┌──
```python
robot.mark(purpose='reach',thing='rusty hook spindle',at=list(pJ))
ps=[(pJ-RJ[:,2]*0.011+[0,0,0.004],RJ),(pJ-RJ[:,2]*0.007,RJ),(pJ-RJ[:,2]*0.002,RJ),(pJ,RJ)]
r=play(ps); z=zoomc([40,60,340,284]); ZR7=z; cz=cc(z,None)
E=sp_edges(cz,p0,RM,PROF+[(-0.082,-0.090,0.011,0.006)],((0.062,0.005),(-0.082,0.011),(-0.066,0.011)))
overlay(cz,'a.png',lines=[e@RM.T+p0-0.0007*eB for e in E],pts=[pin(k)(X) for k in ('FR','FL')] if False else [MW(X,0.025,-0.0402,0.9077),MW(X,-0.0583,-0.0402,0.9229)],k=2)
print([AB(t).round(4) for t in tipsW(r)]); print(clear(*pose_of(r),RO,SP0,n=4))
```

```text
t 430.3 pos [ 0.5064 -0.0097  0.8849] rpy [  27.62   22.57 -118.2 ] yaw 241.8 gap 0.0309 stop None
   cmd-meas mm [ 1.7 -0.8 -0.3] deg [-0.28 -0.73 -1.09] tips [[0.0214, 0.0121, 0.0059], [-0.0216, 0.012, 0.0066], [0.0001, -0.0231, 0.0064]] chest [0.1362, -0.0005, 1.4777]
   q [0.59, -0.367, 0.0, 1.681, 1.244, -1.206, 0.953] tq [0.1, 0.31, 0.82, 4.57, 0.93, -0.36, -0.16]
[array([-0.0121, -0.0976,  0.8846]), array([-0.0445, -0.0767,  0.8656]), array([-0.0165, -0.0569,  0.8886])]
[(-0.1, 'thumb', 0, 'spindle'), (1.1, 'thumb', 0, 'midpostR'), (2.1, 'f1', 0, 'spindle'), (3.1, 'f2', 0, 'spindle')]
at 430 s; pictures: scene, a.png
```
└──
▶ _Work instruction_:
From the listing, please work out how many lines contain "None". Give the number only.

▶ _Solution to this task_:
2